Nana i bądz z nami jak najdłużej boś tu żywą legendą jest....!!!! Co i tak nie przeszkadza żeby ten Twój byt ziemski wesprzeć modlitwą u Tego na Górze :)
Boimy się bólu i cierpienia szczególnie osób bliskich a ty Nana jesteś dla nas kimś wyjątkowym _ przez lata pomagasz i wspierasz dobrym słowem i wierzę że długo tak będzie Dobrej nocy wszystkim
Nana, otulam modlitwą ♥
Nie wiem co jeszcze mogłabym napisać..
Tatmag, z Metadonem trafiłaś w sedno! Chorzy na raka chwytają się wszystkiego, zjedliby nawet g...o, gdyby tylko ktoś puścił bujdę, że to pomaga. Wielu na tym żeruje, co gorsza, nawet lekarzy, o koncernach farmaceutycznych nie mówiąc.

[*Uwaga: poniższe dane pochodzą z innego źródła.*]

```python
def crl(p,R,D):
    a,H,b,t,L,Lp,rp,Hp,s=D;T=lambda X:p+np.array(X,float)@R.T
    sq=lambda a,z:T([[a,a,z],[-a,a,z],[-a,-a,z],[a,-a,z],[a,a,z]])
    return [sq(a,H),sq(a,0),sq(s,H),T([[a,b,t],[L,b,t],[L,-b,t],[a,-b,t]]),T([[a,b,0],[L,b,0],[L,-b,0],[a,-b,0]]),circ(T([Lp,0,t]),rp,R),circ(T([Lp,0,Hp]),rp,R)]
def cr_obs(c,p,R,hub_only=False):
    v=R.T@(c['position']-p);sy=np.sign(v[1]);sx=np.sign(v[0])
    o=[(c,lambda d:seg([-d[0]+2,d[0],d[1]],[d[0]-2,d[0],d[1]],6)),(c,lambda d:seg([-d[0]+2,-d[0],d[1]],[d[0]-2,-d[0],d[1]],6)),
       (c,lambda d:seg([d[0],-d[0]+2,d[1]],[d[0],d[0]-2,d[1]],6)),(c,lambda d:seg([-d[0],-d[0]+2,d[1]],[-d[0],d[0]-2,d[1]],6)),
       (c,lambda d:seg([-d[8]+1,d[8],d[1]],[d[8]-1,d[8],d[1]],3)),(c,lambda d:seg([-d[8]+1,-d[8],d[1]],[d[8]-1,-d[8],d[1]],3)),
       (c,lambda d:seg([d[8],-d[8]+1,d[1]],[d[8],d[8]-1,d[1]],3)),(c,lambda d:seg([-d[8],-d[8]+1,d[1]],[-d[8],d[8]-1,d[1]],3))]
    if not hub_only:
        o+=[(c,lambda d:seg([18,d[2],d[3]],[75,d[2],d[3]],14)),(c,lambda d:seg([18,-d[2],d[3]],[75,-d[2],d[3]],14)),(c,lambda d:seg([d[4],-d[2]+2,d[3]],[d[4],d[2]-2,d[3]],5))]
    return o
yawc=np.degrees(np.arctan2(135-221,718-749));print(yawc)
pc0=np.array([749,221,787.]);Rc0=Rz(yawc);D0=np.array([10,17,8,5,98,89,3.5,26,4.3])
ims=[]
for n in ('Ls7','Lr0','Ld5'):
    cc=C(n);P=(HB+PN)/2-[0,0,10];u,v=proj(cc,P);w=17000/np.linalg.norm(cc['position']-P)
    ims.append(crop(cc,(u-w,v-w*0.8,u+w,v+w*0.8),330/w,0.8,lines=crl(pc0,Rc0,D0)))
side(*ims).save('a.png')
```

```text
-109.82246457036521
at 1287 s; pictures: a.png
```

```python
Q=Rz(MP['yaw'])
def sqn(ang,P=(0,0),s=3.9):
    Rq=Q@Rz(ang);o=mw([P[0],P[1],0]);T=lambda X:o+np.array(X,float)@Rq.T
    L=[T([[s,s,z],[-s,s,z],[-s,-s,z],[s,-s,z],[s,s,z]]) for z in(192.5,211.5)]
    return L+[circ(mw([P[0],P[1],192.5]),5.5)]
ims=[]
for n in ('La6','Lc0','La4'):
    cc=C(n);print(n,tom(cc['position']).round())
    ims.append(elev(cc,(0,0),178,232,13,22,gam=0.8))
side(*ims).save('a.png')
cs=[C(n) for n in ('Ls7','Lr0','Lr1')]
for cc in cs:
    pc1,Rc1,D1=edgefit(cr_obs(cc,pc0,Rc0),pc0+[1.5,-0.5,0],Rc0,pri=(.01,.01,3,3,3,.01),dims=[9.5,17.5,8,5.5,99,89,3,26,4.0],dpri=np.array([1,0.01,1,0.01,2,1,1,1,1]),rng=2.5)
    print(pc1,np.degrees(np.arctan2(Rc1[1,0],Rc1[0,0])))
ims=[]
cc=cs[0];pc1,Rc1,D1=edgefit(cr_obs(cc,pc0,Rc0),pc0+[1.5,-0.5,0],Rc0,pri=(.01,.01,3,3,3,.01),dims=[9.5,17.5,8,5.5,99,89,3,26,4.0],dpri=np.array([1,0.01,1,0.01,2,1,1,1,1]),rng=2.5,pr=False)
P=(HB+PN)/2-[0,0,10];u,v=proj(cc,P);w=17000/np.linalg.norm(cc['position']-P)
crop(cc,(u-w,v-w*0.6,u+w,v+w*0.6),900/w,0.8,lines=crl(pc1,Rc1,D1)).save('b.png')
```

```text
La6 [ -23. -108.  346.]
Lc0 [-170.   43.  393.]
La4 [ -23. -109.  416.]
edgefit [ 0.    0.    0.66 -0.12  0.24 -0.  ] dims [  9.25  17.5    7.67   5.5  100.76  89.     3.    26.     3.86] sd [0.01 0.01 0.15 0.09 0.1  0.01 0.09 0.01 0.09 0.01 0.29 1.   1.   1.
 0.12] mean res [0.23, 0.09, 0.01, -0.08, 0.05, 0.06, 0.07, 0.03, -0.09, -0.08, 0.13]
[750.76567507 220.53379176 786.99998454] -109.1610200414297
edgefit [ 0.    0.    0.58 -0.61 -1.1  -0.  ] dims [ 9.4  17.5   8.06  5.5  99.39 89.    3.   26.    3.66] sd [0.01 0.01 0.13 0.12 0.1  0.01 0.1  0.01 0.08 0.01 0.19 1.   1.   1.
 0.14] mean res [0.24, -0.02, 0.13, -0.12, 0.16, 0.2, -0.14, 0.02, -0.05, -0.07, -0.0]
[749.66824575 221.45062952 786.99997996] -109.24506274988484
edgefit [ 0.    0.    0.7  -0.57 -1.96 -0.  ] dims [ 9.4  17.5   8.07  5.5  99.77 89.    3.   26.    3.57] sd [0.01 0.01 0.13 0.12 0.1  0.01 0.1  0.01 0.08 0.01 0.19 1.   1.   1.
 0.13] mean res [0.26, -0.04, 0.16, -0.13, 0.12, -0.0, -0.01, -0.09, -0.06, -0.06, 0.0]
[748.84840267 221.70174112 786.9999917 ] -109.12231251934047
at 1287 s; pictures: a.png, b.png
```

Są takie chwile, że człowiek chciałby coś napisać ale tak naprawdę nie wie co. Trzymaj się Nana! Każda najmniejsza poprawa bardzo mnie ucieszy :) A co do Metadonu... Rozwodzić się nad tym nie będę, ale leczenie się za pomocą "facebookową" to po prostu szkodzenie samemu sobie. Metadon był od lat stosowany w terapii leczenia uzależnień - zastępował uzależnionym narkotyki. Odchodzi się od niego w terapii jak i od innych farmaceutyków na rzecz psychoterapii. Gdzieś ten Metadon trzeba sprzedać a chorzy na raka to świetna grupa docelowa. Dotąd w onkologii Metadon stosowano jedynie w terapii leczenia bólu i to rzadko bo to szkodliwy i uzależniający opioid. Kto chce niech się truje. Przy tym laboratorium które ogłosiło pozytywne działanie Metadonu, nigdy nie twierdziło, że leczy on raka a jedynie, że o 10% podwyższa skuteczność chemii podawany wraz z nią. Tego też zresztą tak naprawdę nie udowodniono. A to że Metadon robi się taki popularny to tylko siła internetu a nie skuteczność Metadonu.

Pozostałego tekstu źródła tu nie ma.